Tren de sombras (Train of Shadows), 1997

Ostensibly framed as a restoration of a degraded found film recovered some 70 years after the sudden and unexplained death of its creator, a Parisian attorney and amateur filmmaker named Gérard Fleury at a lake in the village of Le Thuit in Normandy, Tren de sombras (Train of Shadows) is a dense, sensual, and richly textured exposition of José Luis Guerín’s recurring preoccupations: the nature and subjectivity of the image-gaze, the permeable borders between truth and fiction, the role of architecture (and landscape) as palimpsest of hidden histories. By placing the discovery of Fleury’s last shot footage of his home and family within the context of the ambiguity surrounding the circumstances of his death after a seemingly innocuous scouting trip early one morning to find suitable lighting conditions to incorporate into his home movie, the found film becomes both a curious artifact of the early days of cinema in its informally staged performances that suggest the whimsical, created illusions of Georges Méliès (in a performance of dancing ties and magic tricks), and also a non-fiction, historical record that can be deconstructed, reconstituted, and re-analyzed to glean further information into the real-life mystery.

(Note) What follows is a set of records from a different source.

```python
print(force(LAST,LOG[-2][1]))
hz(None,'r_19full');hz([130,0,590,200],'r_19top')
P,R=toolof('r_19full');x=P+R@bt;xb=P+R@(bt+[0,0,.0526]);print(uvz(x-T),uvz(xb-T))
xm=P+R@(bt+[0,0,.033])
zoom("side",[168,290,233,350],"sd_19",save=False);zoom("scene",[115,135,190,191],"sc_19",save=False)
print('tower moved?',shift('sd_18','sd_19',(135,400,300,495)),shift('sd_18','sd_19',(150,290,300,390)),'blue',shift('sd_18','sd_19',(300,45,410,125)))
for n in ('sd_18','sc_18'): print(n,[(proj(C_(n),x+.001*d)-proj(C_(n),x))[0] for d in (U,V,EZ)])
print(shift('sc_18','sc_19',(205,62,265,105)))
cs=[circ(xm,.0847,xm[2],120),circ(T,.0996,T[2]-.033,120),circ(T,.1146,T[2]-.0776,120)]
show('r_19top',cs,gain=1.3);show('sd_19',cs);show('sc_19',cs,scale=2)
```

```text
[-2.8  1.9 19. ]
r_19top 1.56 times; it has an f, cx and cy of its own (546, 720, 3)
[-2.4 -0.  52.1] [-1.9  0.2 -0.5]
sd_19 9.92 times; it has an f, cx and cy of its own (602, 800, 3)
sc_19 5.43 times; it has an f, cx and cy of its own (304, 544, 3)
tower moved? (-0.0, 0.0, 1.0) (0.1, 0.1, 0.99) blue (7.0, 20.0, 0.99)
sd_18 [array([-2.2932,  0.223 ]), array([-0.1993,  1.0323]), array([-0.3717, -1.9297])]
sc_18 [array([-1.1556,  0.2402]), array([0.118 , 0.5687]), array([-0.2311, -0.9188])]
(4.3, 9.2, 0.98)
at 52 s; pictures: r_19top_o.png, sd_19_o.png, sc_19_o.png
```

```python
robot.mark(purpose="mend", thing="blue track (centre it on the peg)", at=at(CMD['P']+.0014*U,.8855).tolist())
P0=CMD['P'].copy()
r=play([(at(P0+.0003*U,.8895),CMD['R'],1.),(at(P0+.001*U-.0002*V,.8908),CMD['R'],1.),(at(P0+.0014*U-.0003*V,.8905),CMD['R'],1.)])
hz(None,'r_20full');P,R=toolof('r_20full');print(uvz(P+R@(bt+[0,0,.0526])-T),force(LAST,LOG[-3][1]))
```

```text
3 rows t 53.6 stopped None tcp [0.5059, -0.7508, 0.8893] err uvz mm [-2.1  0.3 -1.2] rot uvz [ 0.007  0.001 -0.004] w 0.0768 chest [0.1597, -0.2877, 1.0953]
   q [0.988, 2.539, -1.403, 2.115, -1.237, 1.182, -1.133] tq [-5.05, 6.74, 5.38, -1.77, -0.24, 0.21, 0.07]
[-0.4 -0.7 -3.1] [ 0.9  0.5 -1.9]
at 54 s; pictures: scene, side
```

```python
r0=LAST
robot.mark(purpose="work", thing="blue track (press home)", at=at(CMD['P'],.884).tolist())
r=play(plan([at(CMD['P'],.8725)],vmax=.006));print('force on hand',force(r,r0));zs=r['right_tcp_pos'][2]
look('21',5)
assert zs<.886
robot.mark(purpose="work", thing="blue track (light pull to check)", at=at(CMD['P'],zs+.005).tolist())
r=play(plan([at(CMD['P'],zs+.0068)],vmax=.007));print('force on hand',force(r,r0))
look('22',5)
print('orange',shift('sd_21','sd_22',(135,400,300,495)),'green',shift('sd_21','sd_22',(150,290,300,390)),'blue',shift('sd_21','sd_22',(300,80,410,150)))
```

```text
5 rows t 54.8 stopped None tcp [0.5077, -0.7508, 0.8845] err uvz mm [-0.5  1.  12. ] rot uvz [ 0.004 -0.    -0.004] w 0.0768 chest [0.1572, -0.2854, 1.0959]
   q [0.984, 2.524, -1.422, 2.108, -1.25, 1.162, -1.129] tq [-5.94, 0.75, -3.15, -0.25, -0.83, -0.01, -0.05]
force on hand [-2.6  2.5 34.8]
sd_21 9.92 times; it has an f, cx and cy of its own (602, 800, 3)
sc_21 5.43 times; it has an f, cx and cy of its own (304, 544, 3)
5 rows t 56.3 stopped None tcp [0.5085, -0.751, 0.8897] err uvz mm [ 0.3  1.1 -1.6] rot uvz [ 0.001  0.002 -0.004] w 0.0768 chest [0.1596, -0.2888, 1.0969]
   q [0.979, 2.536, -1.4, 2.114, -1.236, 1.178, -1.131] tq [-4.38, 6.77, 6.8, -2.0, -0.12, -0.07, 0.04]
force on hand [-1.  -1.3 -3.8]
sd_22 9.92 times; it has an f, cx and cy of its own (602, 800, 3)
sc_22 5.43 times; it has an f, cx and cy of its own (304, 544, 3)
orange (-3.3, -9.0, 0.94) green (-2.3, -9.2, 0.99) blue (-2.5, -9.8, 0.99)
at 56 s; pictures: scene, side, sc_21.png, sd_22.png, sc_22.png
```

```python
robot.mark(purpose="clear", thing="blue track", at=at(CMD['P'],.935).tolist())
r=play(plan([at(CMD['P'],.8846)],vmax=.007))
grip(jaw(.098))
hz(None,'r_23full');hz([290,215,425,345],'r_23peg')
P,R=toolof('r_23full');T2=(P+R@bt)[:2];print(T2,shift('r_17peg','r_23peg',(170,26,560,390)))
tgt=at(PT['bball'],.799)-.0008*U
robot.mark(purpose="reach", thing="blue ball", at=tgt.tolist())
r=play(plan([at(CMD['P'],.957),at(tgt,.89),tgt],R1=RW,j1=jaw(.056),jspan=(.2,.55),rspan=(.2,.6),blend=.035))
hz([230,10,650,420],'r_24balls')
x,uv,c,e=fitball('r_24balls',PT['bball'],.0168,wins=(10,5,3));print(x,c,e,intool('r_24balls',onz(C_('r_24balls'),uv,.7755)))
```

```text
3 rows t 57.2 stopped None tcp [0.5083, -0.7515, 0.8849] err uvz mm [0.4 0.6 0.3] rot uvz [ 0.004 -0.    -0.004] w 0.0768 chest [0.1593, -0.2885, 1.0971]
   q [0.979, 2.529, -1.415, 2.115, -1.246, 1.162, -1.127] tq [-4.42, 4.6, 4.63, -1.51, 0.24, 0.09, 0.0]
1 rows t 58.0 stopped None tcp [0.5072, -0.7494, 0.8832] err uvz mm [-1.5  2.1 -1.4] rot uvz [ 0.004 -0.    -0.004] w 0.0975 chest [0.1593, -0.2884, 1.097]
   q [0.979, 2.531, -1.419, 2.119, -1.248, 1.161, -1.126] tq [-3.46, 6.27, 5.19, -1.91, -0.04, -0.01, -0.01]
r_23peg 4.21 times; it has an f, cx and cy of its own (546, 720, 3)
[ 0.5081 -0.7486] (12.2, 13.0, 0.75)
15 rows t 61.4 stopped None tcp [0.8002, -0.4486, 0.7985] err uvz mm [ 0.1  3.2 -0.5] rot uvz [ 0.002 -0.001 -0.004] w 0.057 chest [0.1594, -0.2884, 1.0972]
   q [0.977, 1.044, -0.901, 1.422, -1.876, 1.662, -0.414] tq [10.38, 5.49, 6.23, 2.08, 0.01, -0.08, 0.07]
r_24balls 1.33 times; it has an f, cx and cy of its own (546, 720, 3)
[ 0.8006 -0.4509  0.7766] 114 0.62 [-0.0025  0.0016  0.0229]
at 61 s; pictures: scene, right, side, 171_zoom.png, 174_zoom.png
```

The dual nature of film is similarly suggested in the multilayered transitional shot between Fleury’s footage from 1930 and modern day Le Thuit – the image of a caretaker sweeping leaves at a sidewalk corner overlooking a cemetery as schoolchildren cross at the intersection, a folding billboard advertising a cinémathèque program featuring pioneering filmmakers propped against a lamppost on the edge of the frame – visually repeating interchangeable themes of decay (fallen leaves, graveyard, film nitrate) and renewal (children, film revival, the act of sweeping). Interweaving depopulated, still-life compositions that alternately show ethereal images (casted shadows, lake mist, clouds, rays of light poking through occlusions, reflections on mirrors and windows) and physical objects (landscape, architecture, framed photographs, clocks, period furniture, camera equipment), Guerín further expounds on the idea of film as a medium of materiality and immateriality, where filmmaking itself becomes an act of creation (in capturing images that do not physically exist), destruction (in the chemical degradation of the medium), and transformation (in the projection of material into light). Moreover, by introducing sequences that overtly demonstrate the image manipulation of Fleury’s unfinished film (with the apparent motive of finding hidden clues to the mysterious death) – splicing damaged footage, matching cuts that illustrate parallel gestures and expressions, freeze frames and zooms that provide detailed observation – Guerín not only reflects on filmmaking as a godlike process of suspension and reanimation, but also on the inherent responsibilities (and limitations) that it enables in creating permutations of the story, where truth is arbitrarily defined by editing, and the idea of closure to a story is negated by the competing idea that the same film can be rewound, reconfigured, and re-edited into a plurality of equally valid, alternate endings. It is this open-endedness that is reflected in the film’s long take, closing shot of a dead-end street intersection in Fleury (a recurring aesthetic that also surfaces in Guerín’s En Construcción and In the City of Sylvia), where people momentarily pass into and out of frame – each passerby representing another open story, each passage, a corridor leading to new, alternate angles of perspective and (re)discovery.